New Study Identifies Dynamics of “Stop the Steal” Images on TwitterJustin Hendrix / Sep 29, 2022
In a new study based on a dataset drawn from Twitter, researchers at Cornell Tech in New York and the Technion in Israel explored how images associated with the Stop the Steal campaign– which sought to sow doubt about the outcome of the 2020 election and helped motivate a violent insurrection at the U.S. Capitol on January 6, 2021– spread on the platform.
The persuasive power of images and memes is a relatively well studied phenomenon; but the ways in which such artifacts propagate on social media in the context of mis- and disinformation campaigns is less well understood. The researchers set out to address “a gap in understanding the type of images used, their characteristics, the role they played in the campaign, and the overall dynamics of their spread” on Twitter.
The VoterFraud2020 dataset that underlies the study gathered 167,696 media artifacts, including images and video. The researchers were able to extract the most popular images shared by accounts advancing mostly false voter fraud claims, focusing on those “that were shared at least 1,000 times each within the dataset, resulting in a set of 40 images.” (5 of the 40, for instance, were retweets shared by Ali Alexander, the far right activist credited with leading the Stop the Steal campaign.)
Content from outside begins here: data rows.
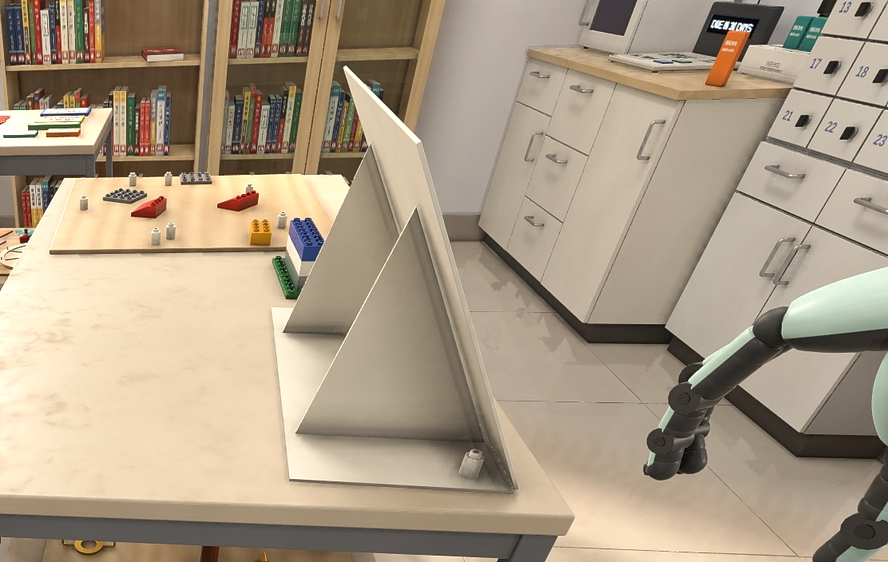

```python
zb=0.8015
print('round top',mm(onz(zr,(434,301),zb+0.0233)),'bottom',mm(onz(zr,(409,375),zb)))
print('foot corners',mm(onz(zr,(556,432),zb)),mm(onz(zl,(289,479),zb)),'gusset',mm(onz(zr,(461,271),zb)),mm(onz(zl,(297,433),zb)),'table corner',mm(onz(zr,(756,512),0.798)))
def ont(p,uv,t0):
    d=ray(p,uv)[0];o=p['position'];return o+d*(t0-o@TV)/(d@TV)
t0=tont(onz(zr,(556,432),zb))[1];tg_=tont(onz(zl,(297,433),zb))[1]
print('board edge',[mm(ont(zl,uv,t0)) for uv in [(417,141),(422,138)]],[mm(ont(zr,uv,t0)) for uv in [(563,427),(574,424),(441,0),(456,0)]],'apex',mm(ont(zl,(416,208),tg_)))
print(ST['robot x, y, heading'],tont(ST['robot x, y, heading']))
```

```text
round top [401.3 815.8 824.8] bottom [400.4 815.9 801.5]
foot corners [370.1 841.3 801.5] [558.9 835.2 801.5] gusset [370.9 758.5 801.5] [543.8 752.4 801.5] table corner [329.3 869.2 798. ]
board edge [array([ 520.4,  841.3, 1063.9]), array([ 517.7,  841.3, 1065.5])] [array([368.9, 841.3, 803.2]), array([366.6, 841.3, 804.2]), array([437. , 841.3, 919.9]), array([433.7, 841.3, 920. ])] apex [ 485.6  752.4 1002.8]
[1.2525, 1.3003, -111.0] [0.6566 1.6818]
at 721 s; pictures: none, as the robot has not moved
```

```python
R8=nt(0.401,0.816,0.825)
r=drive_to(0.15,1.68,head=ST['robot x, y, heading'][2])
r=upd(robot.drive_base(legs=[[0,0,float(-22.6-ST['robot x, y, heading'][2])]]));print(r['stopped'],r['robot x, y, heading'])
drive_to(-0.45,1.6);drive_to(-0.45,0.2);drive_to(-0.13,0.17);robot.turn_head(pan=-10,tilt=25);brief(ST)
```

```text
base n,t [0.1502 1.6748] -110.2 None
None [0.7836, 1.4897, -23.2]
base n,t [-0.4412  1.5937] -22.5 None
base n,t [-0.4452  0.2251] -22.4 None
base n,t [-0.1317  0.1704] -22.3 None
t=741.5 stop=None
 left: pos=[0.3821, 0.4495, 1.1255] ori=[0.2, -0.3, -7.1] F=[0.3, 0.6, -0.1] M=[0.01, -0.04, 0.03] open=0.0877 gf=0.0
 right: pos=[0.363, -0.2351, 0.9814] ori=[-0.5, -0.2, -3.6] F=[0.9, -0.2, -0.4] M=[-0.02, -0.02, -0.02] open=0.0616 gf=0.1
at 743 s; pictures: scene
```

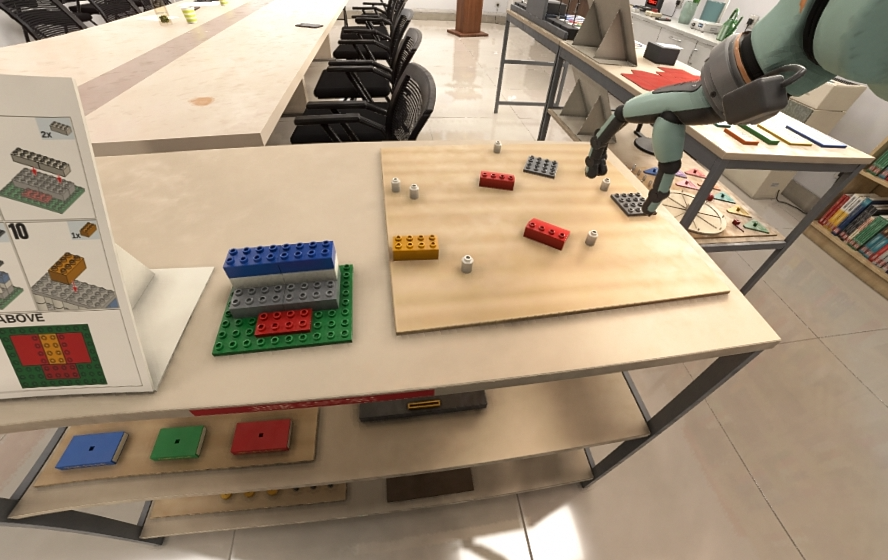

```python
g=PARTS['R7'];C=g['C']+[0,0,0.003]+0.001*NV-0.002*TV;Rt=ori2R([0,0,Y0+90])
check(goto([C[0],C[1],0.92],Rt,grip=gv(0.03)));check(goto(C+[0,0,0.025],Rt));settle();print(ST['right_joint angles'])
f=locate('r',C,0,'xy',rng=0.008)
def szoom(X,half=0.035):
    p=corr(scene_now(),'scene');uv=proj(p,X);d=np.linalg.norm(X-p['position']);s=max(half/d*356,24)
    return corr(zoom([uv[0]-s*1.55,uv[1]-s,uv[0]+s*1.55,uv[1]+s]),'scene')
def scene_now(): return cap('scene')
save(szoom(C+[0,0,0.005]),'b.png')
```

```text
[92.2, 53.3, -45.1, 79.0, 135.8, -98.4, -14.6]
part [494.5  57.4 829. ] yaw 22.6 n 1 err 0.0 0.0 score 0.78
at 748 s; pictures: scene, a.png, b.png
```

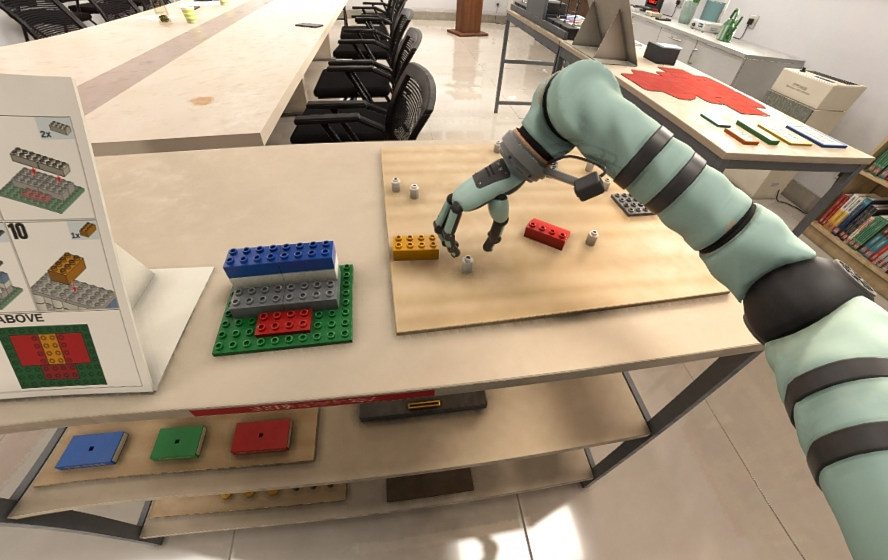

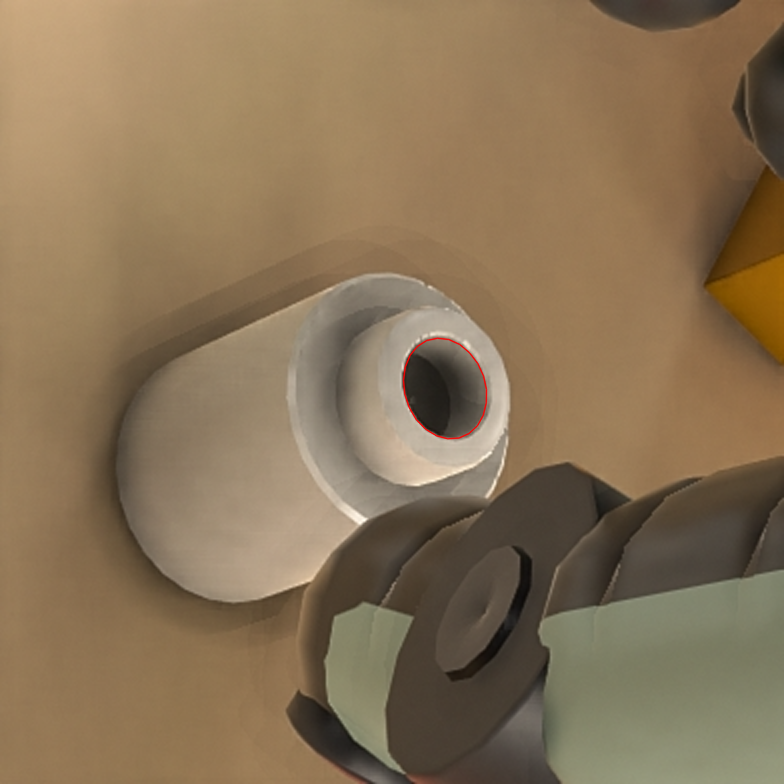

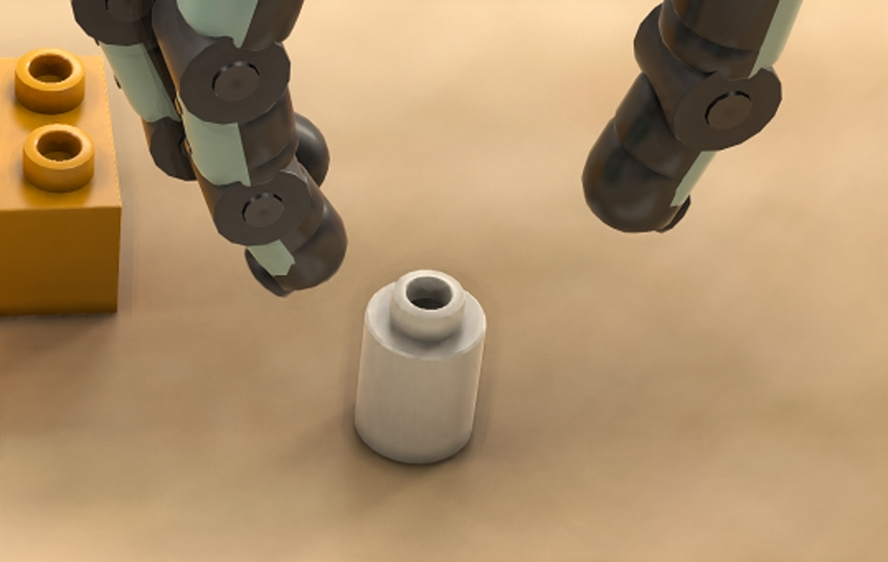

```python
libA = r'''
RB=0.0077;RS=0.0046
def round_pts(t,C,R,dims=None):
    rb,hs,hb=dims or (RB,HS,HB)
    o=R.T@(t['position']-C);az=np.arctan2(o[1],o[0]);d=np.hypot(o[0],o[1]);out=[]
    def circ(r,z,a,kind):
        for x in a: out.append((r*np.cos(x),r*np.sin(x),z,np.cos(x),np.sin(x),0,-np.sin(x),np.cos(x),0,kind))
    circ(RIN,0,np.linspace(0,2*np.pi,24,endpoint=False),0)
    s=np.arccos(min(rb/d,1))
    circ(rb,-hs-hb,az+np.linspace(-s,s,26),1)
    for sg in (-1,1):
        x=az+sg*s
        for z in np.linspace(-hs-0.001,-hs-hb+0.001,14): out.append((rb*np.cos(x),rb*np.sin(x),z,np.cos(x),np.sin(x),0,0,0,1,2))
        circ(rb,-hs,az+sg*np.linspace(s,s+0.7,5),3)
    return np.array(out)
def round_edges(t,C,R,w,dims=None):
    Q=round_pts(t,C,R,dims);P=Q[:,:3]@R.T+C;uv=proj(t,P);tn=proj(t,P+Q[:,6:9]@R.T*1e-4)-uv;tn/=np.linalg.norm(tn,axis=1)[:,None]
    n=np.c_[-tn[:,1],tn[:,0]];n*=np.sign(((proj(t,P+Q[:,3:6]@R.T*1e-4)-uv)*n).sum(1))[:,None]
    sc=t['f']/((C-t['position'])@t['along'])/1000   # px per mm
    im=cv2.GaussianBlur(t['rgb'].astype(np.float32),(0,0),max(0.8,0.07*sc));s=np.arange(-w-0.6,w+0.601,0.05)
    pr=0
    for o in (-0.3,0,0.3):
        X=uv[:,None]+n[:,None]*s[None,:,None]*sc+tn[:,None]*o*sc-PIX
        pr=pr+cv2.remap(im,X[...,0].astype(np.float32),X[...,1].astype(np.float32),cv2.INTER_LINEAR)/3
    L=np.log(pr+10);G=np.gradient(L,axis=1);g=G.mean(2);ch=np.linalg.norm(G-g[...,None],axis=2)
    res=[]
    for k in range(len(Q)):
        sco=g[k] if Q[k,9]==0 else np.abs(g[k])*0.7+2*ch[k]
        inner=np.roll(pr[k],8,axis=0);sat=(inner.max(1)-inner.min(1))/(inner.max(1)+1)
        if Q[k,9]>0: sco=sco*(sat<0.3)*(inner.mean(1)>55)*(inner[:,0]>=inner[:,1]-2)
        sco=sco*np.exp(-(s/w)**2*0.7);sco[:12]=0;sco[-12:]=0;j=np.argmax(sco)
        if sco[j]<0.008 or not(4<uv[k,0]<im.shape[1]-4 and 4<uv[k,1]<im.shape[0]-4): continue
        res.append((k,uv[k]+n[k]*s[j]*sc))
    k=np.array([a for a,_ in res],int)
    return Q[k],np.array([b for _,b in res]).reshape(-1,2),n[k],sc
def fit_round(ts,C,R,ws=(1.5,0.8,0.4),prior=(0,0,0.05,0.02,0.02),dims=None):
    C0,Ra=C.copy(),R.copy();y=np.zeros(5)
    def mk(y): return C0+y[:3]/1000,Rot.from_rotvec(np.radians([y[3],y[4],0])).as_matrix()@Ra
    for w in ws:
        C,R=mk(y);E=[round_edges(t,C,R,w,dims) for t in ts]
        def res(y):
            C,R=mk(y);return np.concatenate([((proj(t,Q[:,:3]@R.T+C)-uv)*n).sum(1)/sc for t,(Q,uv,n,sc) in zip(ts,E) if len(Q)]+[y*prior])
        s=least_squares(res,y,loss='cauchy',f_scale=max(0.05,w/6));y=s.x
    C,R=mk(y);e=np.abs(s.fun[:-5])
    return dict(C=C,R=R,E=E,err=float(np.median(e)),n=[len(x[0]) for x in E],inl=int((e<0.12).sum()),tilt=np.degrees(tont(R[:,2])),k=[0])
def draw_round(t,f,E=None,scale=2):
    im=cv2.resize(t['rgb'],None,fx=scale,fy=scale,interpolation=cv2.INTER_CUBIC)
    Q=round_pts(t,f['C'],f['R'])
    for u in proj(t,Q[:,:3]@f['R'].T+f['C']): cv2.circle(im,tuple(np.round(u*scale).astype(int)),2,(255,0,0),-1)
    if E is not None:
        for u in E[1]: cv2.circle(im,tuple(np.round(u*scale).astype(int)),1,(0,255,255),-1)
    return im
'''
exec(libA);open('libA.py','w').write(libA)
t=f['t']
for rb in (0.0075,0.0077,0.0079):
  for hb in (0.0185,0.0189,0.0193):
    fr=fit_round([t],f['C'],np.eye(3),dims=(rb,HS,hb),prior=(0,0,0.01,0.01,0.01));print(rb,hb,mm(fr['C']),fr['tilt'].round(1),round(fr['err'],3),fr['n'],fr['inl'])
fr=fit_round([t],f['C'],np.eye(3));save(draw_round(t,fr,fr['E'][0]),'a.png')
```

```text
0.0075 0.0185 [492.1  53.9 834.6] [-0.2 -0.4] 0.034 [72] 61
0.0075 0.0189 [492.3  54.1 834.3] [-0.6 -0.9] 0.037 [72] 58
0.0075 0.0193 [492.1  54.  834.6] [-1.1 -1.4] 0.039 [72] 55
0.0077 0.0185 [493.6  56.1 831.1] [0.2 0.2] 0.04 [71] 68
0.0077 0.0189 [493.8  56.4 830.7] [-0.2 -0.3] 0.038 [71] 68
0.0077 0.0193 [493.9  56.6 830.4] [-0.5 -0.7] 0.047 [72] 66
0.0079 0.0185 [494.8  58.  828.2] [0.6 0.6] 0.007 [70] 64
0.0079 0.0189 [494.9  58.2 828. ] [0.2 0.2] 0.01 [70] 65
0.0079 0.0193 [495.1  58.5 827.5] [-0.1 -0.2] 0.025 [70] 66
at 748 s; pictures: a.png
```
Some of these images were retweeted thousands of times, per the available data in the set, which was time bound and did not represent a full measure of activity across the entire platform. Half of the top images were photographic images; 40% were of text rendered as images, and the remainder included graphics and memes. Of the photographs, almost half depicted images of voting mechanics, such as ballots, ballot envelopes, or the transport of ballots. Per a qualitative review of their content, the researchers find that the top images served a variety of roles in advancing the Stop the Steal campaign:
Perhaps the most compelling part of the analysis focuses on the temporal dimensions of the spread of Stop the Steal images. While the top three images enjoyed more than one period of spread, most were propagated in a single episode. The study considered the “half-life of the spread for each image, i.e., the time until each image reached half of its total shares in the dataset.” Almost half of the images reached their half-life within three hours; after seven hours, 75% had reached that threshold. This type of speed presents a challenge to content moderators and fact checkers; most response times are much longer.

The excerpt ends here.